Grant to support librarian projects

Libraries aren’t usually the subject of multimillion dollar exchanges, but a nationwide crisis has changed all that.

A severe librarian shortage is brewing, according to Eileen Maxwell, public affairs specialist with the federal agency Institute of Museum and Library Services, and has prompted the federal government to pour millions into organizations to develop training for librarians and library-related technology.

‘The reason why it is so important to care is that librarians are the providers of information,’ Maxwell said. ‘The way that information is navigated and delivered is all important to the American people.’

With this in mind, the IMLS, backed by President George W. Bush, created a grant called the Recruiting and Educating Librarians for the 21st Century, which is designed to fund the schooling of new librarians and professors of library science.

So far this year the IMLS has doled out $14.7 million, Maxwell said, and the Syracuse University School of Information Studies is one of the top recipients, receiving $1.2 million of the total.



Bruce Kingma, associate dean and professor of the School of Information Studies, is heading up the larger of the two grants, using a $713,492 donation to create the Web-based Information Science Education program, a distance education program with the University of Illinois Urbana-Champaign and the University of Wisconsin that will focus on library sciences and other forms of information science.

Online classes in some cases can be more beneficial than regular classes, Kingma said, because they can create a more broad and diverse atmosphere, bringing perspectives from across the nation and even across the world, which will then distribute knowledge back into local communities.

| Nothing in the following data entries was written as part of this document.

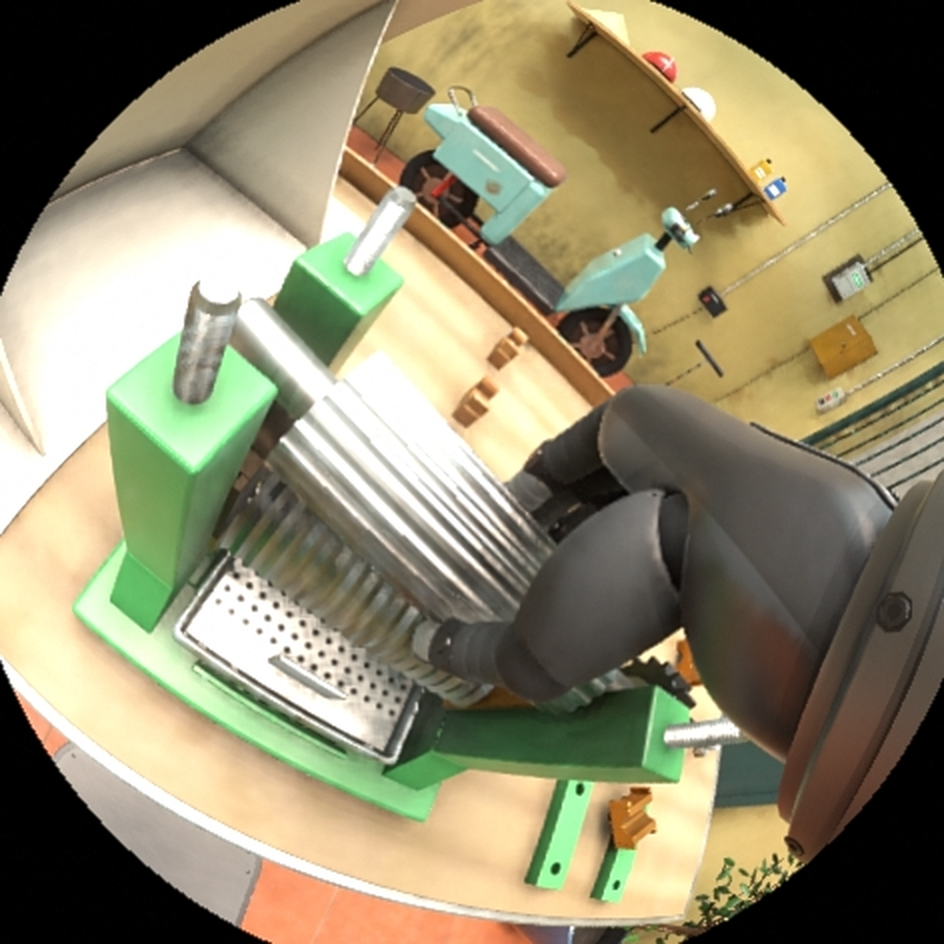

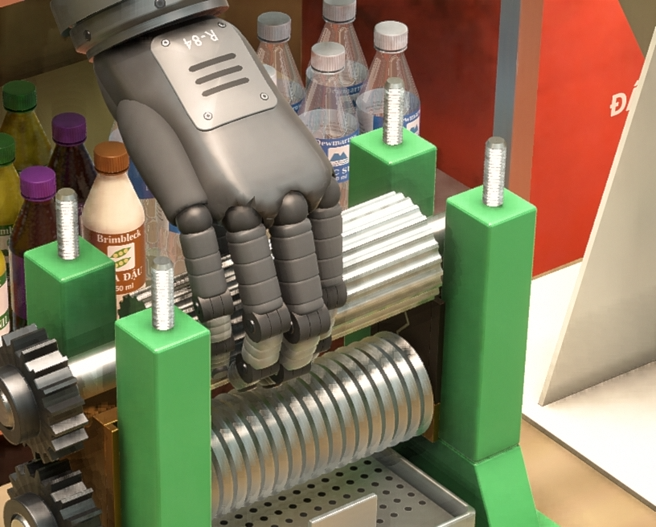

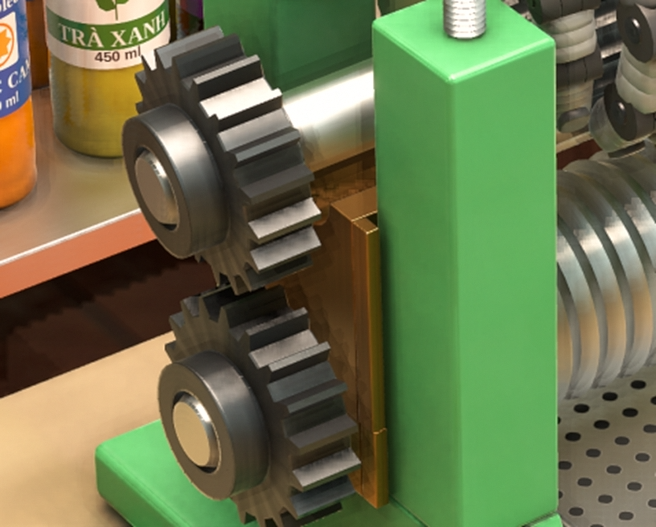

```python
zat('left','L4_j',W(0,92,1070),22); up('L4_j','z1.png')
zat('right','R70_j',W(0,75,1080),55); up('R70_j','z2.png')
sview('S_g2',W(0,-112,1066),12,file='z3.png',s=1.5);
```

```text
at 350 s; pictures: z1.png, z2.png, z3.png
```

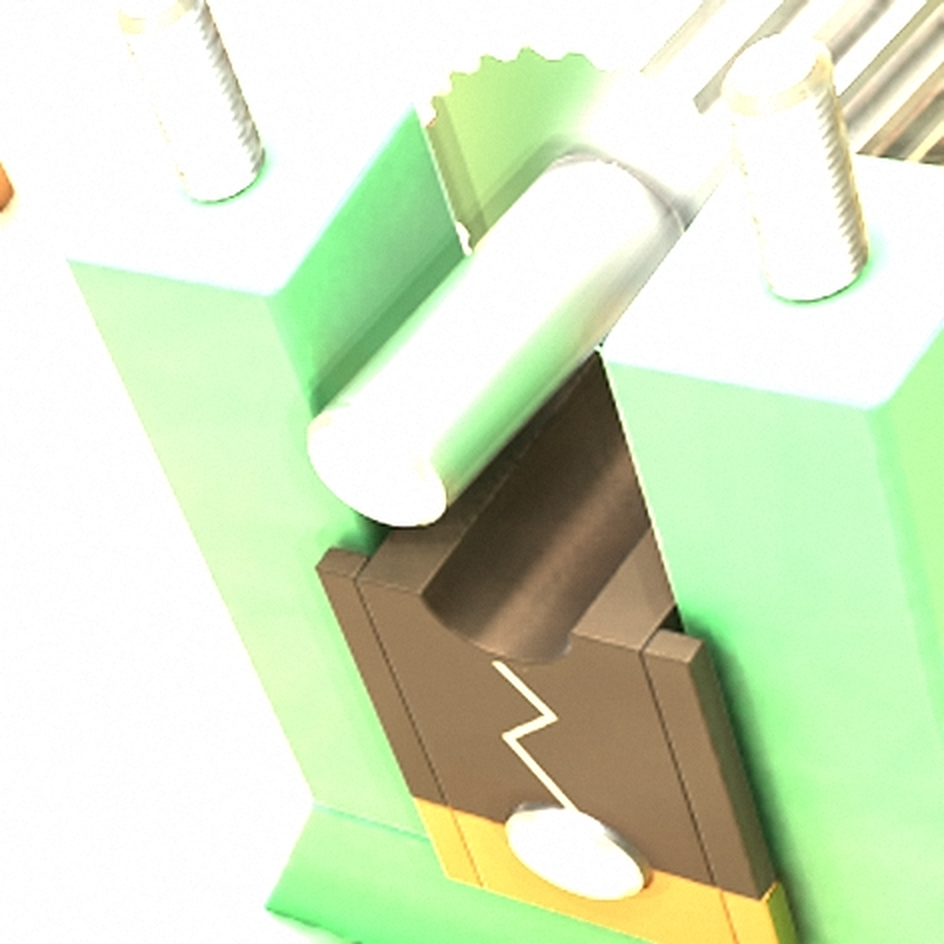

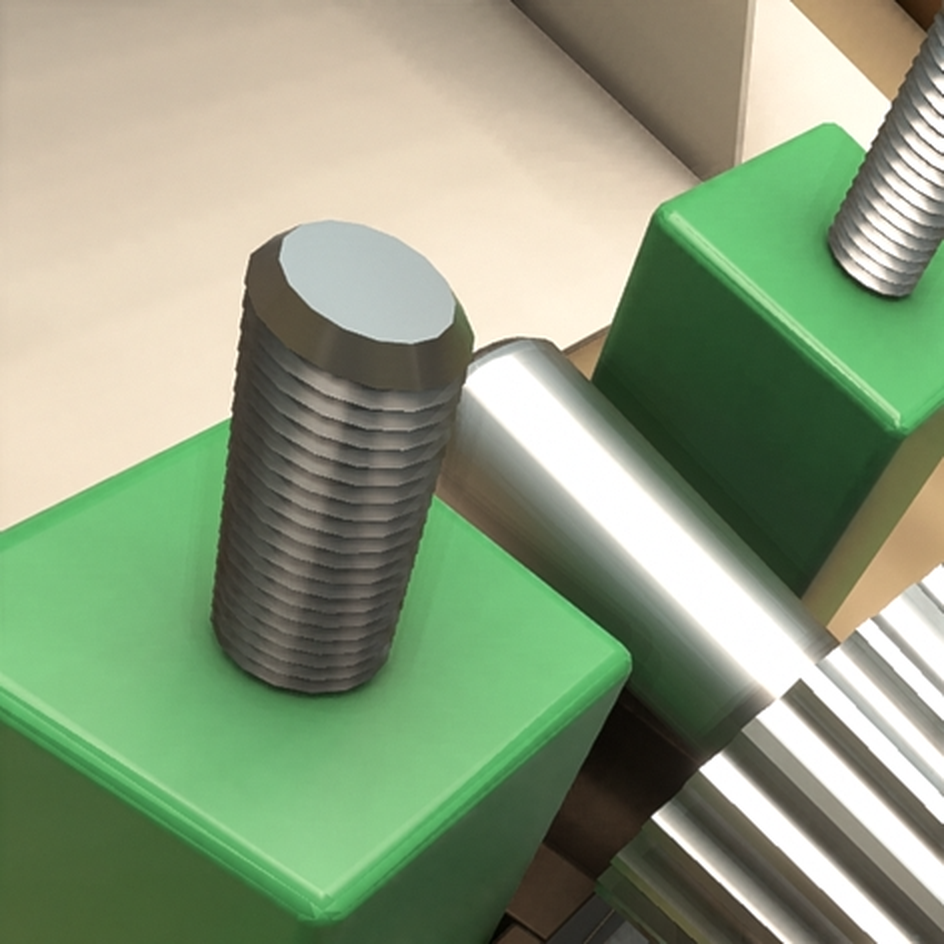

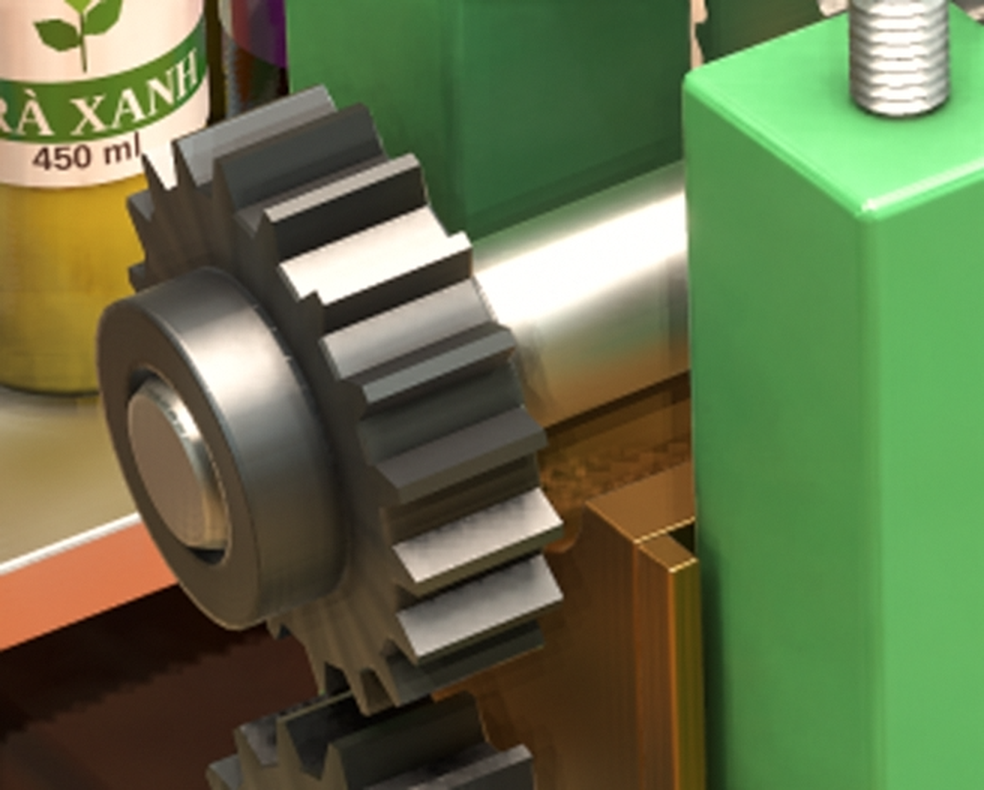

Online learning can also provide students with more obscure, specialized classes and subject matters, as the one or two students interested in a specific field of study can pool together with students across the nation and the world to create a large class.

This is what Kingma hopes will come of the WISE program as it grows into comprehensive center and schools for librarian and others in the information management fields.

The key to ensure the success of WISE, Kingma said, is to ensure class quality with consistent interactive contact with professors and smaller limited class sizes, among other requirements.

‘We know that in some ways online education can be a richer experience,’ Kingma said. ‘We’re going to see how this scales up and open it up to universities whose meet these standards and qualities.’

Kingma said he is already getting offers from many American universities, such as Rutgers and Pittsburgh, to join WISE, and he eventually hopes to get universities from all over the world involved with the program.

The IST school also received a second grant totaling $499,727, which will be used to set up a curriculum and provide funding to lure library professionals and post-graduate students into becoming Ph.D. students in the library science field.

The grant money will allow students to focus solely on their studies, said Kevin Crowston, associate professor at the School of Information Studies, speeding up their graduation and, he hopes, producing more professors in the field of library sciences. This will then lead to more librarian training and help stem the tide of retiring professors in the library sciences field.

‘The goal of the fellowship program is to turn out professors in library programs,’ Crowston said. ‘Basically, in a year from now we hope to have five students identified and new in Syracuse. So it’s sort of one level removed: We need more librarians so we need more professors; and we need more professors so we need more Ph.D. students.’

In all, SU received these grants because of the excellence of the School of Information Studies, Maxwell said.

‘Grants are chosen by (a program’s) national leadership ability, their ability to be replicated at other institutions across the country,’ Maxwell said. ‘That’s why Syracuse University was chosen.’